[Haskell-cafe] Why the reluctance to introduce the Functor requirement on Monad?
Victor Nazarov
asviraspossible at gmail.com
Tue Jul 26 13:39:19 CEST 2011
On Tue, Jul 26, 2011 at 1:01 PM, Alejandro Serrano Mena
<trupill at gmail.com> wrote:
> I'll give my two cents about some design I've been thinking about. Instead
> of trying to derive all instances automatically, the programmer should
> explicitly tell them (so the problems about conflicting implementations
> would be minimised). I attach a piece of code of what I think could be done:
> instance Functor a <= Monad a where -- notice the reversed "<="
> fmap = ...
> from Monad MyMonad derive Functor MyMonad
> With the from_derive_ clause, we are telling exactly from which "<="

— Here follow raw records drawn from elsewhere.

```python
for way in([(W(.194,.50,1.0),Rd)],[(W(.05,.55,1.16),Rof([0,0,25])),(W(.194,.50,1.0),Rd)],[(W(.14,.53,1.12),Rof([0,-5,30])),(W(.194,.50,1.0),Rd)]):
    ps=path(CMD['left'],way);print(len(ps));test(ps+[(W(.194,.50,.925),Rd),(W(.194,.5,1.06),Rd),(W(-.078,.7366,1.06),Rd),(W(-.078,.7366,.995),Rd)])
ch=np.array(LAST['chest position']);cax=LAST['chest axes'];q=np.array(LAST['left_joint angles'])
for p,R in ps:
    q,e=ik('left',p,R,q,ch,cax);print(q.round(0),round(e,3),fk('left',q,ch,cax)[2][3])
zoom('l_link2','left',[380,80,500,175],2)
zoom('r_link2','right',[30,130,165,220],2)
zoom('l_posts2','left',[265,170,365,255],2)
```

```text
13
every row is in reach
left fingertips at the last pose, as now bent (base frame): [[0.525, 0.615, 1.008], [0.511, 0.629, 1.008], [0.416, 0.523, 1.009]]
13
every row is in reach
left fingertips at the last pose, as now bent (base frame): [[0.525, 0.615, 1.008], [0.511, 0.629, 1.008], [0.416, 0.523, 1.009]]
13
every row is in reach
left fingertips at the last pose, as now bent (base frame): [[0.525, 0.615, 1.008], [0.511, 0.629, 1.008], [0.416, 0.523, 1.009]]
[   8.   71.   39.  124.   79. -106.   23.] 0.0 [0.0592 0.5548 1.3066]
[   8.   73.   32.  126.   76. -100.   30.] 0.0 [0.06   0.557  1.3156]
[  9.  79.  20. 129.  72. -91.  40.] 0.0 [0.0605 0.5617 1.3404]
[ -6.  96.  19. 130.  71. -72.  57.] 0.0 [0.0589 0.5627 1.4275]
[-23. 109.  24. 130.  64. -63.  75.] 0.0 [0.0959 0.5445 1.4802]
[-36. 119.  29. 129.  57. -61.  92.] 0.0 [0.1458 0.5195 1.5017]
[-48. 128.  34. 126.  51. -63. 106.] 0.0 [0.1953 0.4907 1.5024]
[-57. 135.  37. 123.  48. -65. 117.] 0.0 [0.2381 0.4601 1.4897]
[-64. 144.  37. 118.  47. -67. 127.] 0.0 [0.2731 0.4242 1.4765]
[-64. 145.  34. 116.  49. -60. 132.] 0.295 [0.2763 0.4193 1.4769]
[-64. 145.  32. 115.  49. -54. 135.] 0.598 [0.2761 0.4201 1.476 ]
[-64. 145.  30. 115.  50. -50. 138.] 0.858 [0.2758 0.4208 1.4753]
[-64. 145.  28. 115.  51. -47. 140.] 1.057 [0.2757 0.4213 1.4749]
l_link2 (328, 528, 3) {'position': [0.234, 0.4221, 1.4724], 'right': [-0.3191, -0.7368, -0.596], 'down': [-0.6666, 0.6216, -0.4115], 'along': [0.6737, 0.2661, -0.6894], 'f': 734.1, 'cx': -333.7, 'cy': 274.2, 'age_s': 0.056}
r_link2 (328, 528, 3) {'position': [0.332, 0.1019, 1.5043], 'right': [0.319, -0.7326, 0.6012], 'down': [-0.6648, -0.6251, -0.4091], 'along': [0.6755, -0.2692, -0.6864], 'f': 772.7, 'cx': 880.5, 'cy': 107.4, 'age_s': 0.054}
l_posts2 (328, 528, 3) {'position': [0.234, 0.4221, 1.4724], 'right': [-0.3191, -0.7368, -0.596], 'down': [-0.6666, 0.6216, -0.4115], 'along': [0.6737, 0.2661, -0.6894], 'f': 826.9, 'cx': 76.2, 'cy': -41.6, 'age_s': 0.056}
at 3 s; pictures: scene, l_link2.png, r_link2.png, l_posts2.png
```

> declaration to pull the definition from. The part of "from" should have
> already been written or derived, so we know exactly which instance the user
> is speaking about.
> More refinements to the syntax could be done, for example if we have:
> instance Functor a <= Applicative a where
> fmap = ..
> instance Applicative a <= Monad a where
> pure = ...
> (<*>) = ...
> Then, writing "from Monad MyMonad derive Functor MyMonad" would go through
> the entire tree of "reverse instance declarations" and create instances for
> Applicative, and from that a Functor one (of course, this should fail if we
> have more than one path, then the user should write the path explicitly as
> "from Monad M derive Applicative M; from Applicative M derive Functor M").
> But it has the advantage of allowing later addition of classes in the path,
> that would be derived when recompiling the code that uses it.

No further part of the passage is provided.